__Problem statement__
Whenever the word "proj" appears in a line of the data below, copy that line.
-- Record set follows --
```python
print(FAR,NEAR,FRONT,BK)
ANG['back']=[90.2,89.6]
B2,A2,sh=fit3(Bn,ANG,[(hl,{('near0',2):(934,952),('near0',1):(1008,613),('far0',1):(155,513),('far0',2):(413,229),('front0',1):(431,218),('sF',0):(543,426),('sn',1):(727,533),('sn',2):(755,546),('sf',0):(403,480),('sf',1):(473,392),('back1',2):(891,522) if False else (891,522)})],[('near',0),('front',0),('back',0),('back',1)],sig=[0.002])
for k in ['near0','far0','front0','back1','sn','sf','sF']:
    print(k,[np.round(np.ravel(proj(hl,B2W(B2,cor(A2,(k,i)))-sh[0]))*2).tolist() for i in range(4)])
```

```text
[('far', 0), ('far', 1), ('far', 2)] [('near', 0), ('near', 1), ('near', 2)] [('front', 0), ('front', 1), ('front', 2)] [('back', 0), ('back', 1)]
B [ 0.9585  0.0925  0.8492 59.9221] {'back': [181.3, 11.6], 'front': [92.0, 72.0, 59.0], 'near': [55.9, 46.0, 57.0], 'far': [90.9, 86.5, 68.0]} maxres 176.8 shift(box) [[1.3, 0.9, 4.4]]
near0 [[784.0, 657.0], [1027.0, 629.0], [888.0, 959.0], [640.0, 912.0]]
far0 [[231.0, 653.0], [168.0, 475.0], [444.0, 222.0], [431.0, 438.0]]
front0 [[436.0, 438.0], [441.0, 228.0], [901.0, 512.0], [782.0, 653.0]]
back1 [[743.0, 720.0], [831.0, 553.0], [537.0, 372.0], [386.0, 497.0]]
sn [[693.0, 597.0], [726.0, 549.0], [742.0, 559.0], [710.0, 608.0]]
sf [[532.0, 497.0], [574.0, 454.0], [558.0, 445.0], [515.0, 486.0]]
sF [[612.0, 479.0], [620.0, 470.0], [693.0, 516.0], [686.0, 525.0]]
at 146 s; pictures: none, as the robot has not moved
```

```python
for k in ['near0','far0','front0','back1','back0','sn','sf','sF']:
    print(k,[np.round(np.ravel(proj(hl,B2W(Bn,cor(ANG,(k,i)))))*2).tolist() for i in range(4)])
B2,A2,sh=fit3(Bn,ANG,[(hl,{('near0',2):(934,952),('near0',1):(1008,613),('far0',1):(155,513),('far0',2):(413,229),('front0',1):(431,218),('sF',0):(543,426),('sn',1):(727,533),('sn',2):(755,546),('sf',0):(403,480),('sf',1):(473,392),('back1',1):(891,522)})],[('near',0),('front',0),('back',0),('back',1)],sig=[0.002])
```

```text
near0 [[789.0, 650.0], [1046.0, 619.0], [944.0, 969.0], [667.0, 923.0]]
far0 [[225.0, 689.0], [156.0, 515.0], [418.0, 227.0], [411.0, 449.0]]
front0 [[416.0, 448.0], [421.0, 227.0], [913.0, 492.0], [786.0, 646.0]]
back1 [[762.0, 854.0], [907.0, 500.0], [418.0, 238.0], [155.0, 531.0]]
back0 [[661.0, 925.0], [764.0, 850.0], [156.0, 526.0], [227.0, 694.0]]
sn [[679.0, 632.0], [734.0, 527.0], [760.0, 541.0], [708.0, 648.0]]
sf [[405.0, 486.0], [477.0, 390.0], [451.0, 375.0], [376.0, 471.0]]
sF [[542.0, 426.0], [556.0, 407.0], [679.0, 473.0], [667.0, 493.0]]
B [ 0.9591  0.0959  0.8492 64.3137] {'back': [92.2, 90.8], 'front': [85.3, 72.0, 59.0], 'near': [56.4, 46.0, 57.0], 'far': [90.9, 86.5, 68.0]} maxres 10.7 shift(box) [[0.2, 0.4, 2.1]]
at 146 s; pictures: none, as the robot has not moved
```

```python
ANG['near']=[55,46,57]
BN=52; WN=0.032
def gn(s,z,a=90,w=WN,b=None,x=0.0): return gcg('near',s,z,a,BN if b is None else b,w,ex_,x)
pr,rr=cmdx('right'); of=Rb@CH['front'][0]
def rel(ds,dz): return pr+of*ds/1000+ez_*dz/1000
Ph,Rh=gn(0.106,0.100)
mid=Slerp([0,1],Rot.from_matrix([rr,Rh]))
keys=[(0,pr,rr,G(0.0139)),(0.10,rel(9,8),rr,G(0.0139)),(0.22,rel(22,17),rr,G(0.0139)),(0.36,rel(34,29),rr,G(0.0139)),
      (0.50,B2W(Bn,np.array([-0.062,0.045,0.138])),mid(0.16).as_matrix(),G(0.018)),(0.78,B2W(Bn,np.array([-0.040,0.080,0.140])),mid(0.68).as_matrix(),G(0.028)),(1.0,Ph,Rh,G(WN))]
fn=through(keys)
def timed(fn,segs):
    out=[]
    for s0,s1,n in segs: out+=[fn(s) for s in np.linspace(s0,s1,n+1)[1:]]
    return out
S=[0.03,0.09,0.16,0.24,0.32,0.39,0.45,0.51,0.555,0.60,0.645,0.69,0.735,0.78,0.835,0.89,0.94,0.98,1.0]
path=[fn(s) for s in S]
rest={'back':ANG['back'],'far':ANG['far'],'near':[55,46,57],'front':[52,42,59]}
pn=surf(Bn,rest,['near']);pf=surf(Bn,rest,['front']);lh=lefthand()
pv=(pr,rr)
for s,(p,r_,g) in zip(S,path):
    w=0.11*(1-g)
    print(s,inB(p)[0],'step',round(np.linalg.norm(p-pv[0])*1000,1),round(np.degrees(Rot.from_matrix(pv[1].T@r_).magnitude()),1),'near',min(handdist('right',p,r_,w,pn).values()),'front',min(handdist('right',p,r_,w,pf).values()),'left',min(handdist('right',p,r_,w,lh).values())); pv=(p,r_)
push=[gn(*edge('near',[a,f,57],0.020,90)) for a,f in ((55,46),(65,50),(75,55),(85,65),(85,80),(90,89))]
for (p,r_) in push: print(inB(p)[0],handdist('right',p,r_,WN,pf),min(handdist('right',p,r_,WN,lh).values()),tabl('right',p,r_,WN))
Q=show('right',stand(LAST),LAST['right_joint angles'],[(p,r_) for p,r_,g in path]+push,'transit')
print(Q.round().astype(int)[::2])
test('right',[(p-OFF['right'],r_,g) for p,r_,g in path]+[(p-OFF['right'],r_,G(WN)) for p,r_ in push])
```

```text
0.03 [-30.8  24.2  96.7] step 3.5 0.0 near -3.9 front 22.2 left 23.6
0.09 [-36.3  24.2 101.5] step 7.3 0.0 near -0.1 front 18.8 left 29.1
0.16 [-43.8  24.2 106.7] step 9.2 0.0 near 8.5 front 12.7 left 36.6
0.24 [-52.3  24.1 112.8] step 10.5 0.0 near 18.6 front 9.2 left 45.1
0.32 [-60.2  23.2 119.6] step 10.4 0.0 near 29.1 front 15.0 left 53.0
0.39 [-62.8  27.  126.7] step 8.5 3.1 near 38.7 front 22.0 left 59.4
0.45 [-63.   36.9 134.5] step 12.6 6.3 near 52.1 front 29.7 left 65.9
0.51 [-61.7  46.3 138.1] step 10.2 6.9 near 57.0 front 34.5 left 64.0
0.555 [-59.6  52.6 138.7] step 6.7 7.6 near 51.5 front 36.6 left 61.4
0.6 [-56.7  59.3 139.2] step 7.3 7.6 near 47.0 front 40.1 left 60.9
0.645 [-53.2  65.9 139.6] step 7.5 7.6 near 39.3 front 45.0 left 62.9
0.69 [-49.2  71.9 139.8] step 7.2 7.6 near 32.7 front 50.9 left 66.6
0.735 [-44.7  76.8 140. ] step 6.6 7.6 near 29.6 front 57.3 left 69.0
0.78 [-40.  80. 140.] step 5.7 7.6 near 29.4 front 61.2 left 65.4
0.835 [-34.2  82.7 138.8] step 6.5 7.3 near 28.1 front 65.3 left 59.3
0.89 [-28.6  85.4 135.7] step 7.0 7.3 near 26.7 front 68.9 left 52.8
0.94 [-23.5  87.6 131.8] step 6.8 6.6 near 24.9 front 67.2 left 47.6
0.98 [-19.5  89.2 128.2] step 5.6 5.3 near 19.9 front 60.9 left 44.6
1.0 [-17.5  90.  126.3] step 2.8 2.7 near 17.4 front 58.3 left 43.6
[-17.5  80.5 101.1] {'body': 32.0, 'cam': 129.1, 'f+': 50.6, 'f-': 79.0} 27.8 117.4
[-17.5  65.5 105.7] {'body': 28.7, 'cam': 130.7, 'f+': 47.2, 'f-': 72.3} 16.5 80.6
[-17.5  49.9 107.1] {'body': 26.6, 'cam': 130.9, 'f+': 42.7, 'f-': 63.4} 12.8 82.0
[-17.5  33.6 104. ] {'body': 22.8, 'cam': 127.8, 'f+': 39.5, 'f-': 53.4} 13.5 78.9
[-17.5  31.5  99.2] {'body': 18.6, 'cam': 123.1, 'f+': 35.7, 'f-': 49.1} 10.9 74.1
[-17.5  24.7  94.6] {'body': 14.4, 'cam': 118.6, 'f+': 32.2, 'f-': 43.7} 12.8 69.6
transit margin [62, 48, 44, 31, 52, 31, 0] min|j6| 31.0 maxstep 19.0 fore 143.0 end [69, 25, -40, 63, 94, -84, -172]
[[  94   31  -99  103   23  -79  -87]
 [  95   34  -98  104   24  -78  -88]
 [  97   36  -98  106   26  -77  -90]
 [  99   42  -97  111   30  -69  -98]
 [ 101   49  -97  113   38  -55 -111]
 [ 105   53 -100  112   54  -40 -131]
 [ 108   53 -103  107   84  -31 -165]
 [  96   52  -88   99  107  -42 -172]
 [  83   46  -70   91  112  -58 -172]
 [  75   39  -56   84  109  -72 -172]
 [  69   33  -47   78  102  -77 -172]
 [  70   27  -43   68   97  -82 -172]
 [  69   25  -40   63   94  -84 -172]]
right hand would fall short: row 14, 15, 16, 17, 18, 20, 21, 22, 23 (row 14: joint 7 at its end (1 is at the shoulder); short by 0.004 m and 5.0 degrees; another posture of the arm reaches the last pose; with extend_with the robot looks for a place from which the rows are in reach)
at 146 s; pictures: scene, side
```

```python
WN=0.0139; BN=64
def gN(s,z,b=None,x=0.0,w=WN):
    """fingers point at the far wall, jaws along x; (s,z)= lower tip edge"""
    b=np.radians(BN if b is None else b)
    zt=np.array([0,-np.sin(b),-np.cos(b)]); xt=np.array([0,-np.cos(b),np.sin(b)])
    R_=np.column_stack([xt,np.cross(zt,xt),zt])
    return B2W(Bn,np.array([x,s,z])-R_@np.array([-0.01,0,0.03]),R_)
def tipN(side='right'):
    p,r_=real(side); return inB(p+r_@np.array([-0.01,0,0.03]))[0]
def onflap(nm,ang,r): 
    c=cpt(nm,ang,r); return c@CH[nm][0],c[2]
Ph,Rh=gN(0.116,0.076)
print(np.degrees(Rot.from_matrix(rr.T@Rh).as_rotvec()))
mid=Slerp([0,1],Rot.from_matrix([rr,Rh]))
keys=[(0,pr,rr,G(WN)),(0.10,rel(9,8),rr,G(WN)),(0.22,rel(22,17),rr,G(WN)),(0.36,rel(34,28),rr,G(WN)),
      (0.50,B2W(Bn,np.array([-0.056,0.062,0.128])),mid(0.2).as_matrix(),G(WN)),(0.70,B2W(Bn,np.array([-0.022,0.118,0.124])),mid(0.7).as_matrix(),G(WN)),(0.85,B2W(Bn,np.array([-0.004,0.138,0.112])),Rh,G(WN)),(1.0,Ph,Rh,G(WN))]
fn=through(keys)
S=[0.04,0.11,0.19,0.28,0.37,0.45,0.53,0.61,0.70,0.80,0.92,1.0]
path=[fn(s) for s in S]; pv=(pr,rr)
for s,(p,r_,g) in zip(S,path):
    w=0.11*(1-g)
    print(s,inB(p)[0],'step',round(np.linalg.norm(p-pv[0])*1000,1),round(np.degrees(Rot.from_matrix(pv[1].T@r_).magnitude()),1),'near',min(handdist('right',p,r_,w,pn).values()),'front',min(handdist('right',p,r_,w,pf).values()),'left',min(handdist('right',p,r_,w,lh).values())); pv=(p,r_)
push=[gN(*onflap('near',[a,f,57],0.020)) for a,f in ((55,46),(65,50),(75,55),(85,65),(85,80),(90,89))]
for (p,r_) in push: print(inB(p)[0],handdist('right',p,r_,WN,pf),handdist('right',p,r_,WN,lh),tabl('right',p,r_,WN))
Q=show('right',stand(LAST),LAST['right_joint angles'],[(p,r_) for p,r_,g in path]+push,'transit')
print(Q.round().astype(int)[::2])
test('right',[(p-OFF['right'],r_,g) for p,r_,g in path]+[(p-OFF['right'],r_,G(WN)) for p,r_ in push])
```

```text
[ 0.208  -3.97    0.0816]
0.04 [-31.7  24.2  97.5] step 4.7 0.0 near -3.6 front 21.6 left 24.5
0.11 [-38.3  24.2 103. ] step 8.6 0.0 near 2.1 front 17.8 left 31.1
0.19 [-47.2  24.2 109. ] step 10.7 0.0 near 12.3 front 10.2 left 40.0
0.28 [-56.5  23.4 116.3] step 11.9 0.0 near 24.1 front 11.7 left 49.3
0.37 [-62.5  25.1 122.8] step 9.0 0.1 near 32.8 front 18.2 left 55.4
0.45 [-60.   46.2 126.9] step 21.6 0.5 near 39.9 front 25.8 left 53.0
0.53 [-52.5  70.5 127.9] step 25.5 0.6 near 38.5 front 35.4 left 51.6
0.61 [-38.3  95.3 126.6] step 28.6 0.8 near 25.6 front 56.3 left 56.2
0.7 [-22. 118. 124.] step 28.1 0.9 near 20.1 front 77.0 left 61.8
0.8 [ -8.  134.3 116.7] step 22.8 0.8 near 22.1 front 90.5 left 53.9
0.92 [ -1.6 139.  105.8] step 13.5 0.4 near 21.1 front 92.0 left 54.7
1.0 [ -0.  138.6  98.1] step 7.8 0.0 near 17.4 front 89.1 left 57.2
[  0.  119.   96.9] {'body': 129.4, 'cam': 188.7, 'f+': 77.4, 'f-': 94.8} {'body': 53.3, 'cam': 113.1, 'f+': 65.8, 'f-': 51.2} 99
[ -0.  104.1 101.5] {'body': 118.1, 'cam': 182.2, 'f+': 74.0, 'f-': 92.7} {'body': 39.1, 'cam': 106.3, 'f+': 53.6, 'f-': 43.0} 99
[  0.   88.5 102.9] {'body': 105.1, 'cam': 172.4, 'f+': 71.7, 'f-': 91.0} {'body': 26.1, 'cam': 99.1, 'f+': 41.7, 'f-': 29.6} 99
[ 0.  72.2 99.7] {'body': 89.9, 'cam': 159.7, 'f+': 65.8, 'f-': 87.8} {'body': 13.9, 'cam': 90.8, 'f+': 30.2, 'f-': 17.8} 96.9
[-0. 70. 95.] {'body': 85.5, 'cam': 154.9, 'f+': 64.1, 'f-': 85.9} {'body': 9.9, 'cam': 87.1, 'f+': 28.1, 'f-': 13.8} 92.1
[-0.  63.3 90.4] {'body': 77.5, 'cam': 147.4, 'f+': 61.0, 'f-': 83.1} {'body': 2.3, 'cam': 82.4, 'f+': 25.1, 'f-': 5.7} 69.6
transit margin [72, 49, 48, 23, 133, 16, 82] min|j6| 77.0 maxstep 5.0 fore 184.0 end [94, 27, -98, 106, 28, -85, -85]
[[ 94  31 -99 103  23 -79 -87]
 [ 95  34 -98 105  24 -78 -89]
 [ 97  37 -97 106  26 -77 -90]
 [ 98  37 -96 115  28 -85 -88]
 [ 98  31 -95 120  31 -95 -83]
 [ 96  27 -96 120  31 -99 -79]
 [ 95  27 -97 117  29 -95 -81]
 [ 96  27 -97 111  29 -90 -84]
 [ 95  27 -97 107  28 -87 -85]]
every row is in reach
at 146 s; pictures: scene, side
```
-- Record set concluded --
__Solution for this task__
    print(k,[np.round(np.ravel(proj(hl,B2W(B2,cor(A2,(k,i)))-sh[0]))*2).tolist() for i in range(4)])
    print(k,[np.round(np.ravel(proj(hl,B2W(Bn,cor(ANG,(k,i)))))*2).tolist() for i in range(4)])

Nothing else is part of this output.